The movement to shed toxic positivity is also finding support through new Thai-language children’s books, films, and therapist-led programs in Bangkok and Chiang Mai that depict characters dealing with sadness, frustration, and anger as natural parts of life. These resources encourage families to discuss emotions openly and seek help when needed—reflecting the evolving landscape of Thai parenting.
Looking forward, experts both globally and in Thailand urge policymakers and educators to integrate social-emotional learning (SEL) into school curricula, especially at the primary level. Stronger early childhood education policies, such as those advocated in recent Thai government initiatives, promise to reinforce children’s emotional literacy alongside academic achievement (Early Childhood Education Policy Summary, UNESCO). Strengthening community mental health resources will also be crucial.

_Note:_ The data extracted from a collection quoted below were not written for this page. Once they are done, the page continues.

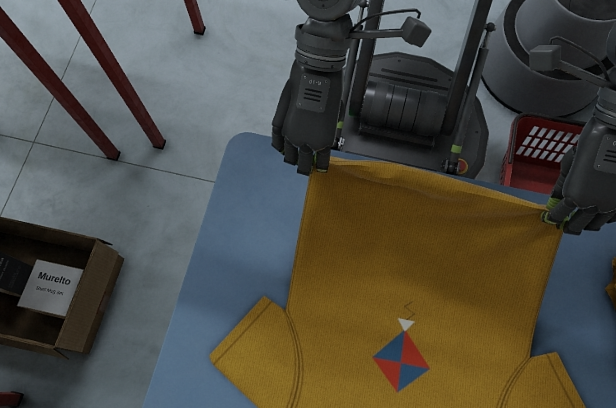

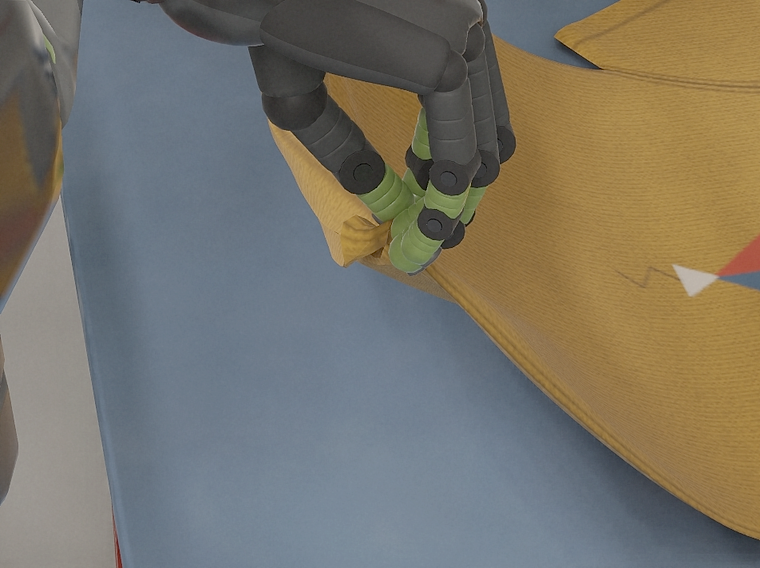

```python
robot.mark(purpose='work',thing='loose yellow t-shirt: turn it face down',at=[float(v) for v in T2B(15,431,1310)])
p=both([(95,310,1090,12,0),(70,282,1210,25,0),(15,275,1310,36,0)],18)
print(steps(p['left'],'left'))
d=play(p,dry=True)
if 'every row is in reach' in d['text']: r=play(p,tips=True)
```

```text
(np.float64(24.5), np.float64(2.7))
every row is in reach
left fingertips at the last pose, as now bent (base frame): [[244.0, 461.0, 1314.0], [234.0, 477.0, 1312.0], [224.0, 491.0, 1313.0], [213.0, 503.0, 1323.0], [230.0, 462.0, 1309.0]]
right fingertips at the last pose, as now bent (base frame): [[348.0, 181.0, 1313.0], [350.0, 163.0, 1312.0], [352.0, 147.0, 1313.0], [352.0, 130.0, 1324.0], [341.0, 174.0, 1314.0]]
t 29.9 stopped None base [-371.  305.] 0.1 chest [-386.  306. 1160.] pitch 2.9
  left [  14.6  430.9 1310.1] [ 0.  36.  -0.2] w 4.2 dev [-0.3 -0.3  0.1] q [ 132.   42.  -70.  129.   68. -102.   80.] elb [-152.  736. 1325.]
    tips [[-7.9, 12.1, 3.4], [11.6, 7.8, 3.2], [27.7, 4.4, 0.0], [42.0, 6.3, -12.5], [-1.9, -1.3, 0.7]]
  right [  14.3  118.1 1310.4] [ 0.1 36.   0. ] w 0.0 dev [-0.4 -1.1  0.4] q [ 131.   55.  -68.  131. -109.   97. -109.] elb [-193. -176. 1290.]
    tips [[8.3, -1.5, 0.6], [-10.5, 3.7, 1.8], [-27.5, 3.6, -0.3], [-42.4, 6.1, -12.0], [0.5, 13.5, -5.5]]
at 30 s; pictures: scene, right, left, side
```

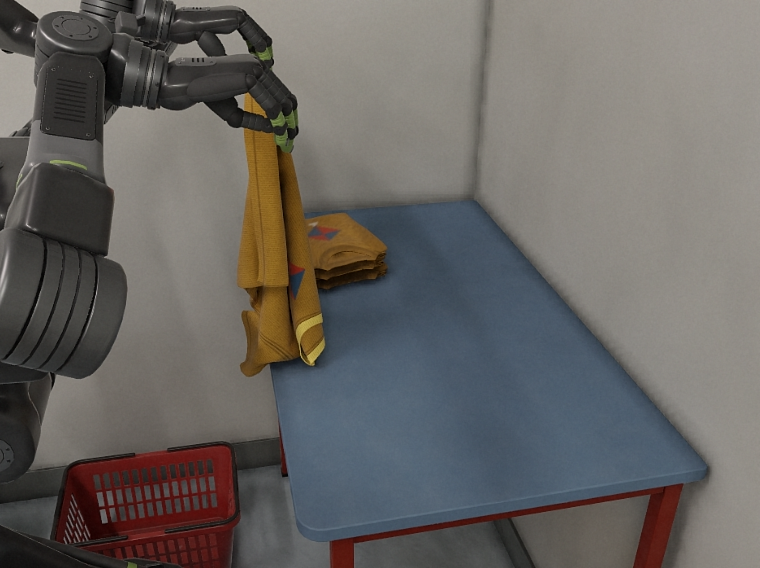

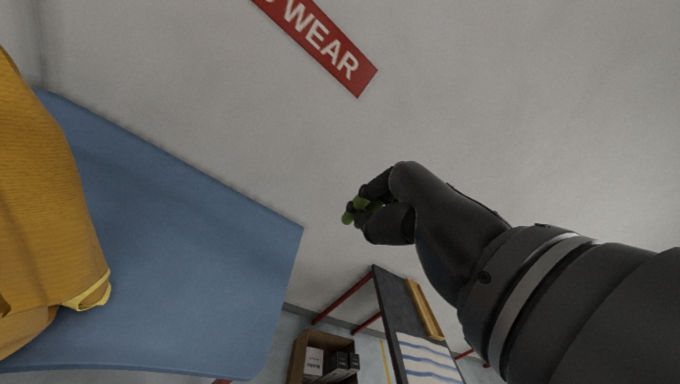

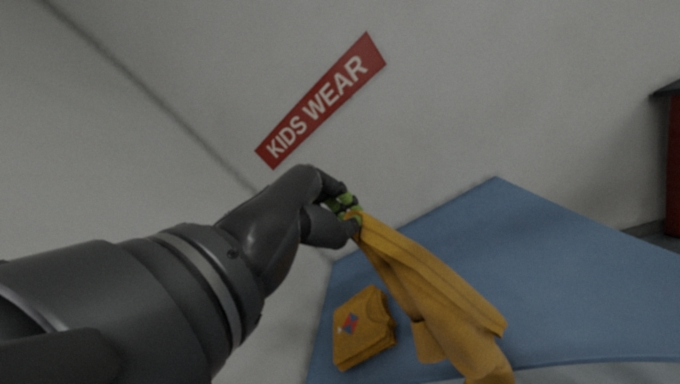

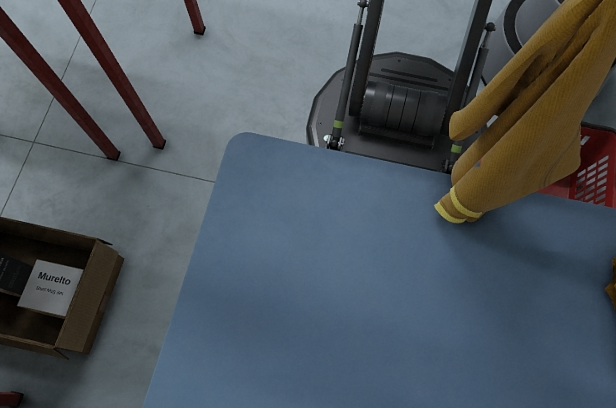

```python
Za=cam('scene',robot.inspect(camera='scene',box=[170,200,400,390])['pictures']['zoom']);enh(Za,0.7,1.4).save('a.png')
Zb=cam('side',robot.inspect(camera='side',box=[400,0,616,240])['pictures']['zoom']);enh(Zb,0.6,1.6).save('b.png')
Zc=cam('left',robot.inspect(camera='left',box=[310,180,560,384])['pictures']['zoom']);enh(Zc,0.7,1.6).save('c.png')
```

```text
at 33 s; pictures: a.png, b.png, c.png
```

For Thai parents seeking actionable steps, experts recommend starting small: Set aside time each day to talk with children about their feelings; avoid the impulse to “cheer up” every sad or angry moment; and, when in doubt, reach out to school counselors, mental health professionals, or supportive parenting groups for guidance.
Ultimately, creating space for the full range of children’s feelings—without fixing, faking, or dismissing them—promotes the resilience, empathy, and self-knowledge that are vital for success in modern Thailand and beyond.